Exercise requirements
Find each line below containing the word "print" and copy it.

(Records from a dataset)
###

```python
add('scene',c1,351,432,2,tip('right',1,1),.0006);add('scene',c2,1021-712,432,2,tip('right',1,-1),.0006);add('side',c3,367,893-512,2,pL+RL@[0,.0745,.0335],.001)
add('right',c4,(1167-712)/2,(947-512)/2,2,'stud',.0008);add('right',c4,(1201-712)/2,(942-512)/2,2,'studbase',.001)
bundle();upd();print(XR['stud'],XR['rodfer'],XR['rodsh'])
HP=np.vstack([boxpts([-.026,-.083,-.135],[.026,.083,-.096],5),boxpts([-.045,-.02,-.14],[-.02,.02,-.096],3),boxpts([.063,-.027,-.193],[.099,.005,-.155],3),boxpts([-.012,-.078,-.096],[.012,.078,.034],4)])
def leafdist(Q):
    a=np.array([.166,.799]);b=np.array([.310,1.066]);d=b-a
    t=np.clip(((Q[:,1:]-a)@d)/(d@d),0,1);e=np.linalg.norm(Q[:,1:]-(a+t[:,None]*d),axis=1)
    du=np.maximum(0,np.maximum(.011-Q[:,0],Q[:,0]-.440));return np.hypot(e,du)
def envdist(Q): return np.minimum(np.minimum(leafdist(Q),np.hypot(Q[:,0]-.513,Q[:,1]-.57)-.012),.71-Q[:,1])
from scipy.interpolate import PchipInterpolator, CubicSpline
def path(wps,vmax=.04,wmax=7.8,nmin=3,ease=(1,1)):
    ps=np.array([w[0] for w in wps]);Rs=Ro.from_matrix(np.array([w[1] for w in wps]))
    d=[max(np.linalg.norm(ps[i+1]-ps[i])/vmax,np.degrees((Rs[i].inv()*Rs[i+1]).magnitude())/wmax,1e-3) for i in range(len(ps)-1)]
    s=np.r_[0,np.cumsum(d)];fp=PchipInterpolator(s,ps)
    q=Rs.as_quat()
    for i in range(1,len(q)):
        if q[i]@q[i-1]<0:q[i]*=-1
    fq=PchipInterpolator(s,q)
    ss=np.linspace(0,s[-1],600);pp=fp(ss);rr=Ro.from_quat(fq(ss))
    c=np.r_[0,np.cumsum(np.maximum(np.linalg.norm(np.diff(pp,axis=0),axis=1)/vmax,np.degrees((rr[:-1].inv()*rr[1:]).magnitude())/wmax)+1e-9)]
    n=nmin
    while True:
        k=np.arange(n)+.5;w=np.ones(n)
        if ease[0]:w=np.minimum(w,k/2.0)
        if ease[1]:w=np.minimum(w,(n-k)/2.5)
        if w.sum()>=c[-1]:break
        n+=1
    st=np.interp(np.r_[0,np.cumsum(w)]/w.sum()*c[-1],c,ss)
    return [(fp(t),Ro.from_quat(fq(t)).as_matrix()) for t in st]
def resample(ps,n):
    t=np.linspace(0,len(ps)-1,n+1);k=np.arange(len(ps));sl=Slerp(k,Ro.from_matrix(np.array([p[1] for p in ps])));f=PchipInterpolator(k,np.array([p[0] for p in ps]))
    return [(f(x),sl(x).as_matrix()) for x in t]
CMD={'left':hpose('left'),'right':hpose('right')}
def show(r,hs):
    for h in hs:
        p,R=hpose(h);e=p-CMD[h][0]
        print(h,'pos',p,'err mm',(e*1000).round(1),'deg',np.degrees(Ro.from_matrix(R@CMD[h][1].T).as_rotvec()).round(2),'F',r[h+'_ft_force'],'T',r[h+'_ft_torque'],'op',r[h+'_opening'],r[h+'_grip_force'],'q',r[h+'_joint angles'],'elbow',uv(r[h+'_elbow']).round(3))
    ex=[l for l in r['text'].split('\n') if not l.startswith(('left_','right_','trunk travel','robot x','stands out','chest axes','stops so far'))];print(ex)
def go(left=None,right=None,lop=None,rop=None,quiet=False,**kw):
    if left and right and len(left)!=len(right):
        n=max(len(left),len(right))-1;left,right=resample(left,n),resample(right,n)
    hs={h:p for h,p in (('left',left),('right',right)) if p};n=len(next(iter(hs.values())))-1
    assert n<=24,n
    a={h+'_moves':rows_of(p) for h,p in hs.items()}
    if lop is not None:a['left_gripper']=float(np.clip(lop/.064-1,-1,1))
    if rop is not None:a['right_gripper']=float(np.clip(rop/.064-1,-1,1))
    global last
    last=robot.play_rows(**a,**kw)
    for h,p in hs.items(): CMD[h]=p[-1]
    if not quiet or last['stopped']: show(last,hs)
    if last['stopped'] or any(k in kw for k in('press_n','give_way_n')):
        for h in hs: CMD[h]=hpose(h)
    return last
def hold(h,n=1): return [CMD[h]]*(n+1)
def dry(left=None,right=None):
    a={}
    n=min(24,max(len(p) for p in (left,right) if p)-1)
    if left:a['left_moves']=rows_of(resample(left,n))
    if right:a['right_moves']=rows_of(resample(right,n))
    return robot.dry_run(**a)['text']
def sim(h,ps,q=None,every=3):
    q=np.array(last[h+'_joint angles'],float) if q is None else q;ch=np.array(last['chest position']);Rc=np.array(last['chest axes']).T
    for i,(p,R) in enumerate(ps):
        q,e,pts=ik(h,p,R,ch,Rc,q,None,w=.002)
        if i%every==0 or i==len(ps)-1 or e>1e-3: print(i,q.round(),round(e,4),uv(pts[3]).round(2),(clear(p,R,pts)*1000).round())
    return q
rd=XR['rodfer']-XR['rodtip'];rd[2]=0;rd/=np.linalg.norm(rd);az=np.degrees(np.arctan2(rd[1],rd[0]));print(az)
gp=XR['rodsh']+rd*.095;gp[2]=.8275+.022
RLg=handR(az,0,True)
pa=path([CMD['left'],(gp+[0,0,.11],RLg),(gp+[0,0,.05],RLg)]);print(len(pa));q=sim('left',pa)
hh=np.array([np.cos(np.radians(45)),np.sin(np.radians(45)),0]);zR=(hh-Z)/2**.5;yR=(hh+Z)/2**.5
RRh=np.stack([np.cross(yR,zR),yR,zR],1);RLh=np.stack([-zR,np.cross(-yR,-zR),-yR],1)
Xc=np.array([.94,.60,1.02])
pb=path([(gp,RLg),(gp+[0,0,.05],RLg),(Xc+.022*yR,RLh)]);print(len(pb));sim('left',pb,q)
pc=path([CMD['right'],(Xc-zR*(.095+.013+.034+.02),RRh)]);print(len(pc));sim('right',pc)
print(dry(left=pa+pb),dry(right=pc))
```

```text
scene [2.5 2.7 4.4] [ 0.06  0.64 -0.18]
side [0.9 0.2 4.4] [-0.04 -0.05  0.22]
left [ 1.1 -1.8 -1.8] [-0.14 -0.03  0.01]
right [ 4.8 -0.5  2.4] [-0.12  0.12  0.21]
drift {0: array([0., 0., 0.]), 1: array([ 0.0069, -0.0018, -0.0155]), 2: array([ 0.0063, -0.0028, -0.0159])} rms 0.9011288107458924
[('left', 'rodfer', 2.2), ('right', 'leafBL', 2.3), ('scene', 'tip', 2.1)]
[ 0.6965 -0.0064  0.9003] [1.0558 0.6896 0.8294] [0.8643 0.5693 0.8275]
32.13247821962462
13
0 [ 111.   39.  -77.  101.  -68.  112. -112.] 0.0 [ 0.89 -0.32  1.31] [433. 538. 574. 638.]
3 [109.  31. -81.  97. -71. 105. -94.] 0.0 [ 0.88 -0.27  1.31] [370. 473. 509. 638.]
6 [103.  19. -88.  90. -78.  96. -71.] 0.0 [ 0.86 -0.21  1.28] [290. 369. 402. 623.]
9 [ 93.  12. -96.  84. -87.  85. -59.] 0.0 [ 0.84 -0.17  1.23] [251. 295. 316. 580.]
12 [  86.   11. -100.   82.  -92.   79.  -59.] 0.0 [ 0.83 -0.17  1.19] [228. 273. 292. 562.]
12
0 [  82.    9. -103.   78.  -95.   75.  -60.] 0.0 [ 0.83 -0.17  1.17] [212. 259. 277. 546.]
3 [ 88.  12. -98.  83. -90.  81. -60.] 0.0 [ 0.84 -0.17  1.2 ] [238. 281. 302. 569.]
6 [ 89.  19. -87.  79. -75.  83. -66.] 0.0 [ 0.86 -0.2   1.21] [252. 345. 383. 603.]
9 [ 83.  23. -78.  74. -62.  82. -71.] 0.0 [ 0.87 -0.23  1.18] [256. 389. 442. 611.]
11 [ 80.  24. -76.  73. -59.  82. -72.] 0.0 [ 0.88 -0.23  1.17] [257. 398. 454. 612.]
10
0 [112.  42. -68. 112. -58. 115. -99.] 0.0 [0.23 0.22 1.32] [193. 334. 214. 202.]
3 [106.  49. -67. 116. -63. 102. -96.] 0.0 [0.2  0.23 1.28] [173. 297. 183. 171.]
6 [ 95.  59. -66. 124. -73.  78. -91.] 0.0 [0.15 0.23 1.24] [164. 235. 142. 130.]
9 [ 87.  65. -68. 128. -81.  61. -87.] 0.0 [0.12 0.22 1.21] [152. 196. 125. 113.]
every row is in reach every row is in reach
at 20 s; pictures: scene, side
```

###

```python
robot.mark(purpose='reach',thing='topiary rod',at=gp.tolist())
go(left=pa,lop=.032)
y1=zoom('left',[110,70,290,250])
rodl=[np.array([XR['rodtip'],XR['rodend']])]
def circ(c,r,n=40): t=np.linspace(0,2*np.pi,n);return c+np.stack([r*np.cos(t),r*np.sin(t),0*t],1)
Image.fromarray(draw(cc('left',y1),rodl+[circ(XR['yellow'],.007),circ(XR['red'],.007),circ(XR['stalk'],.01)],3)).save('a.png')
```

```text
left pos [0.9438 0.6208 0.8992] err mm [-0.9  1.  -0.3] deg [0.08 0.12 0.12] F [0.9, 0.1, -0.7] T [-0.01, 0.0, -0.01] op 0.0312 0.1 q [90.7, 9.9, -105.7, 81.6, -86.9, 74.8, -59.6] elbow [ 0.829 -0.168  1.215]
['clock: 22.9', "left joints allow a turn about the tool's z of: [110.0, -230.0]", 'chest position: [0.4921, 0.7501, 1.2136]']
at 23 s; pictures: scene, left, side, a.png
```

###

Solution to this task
bundle();upd();print(XR['stud'],XR['rodfer'],XR['rodsh'])
        print(h,'pos',p,'err mm',(e*1000).round(1),'deg',np.degrees(Ro.from_matrix(R@CMD[h][1].T).as_rotvec()).round(2),'F',r[h+'_ft_force'],'T',r[h+'_ft_torque'],'op',r[h+'_opening'],r[h+'_grip_force'],'q',r[h+'_joint angles'],'elbow',uv(r[h+'_elbow']).round(3))
    ex=[l for l in r['text'].split('\n') if not l.startswith(('left_','right_','trunk travel','robot x','stands out','chest axes','stops so far'))];print(ex)
        if i%every==0 or i==len(ps)-1 or e>1e-3: print(i,q.round(),round(e,4),uv(pts[3]).round(2),(clear(p,R,pts)*1000).round())
rd=XR['rodfer']-XR['rodtip'];rd[2]=0;rd/=np.linalg.norm(rd);az=np.degrees(np.arctan2(rd[1],rd[0]));print(az)
pa=path([CMD['left'],(gp+[0,0,.11],RLg),(gp+[0,0,.05],RLg)]);print(len(pa));q=sim('left',pa)
pb=path([(gp,RLg),(gp+[0,0,.05],RLg),(Xc+.022*yR,RLh)]);print(len(pb));sim('left',pb,q)
pc=path([CMD['right'],(Xc-zR*(.095+.013+.034+.02),RRh)]);print(len(pc));sim('right',pc)
print(dry(left=pa+pb),dry(right=pc))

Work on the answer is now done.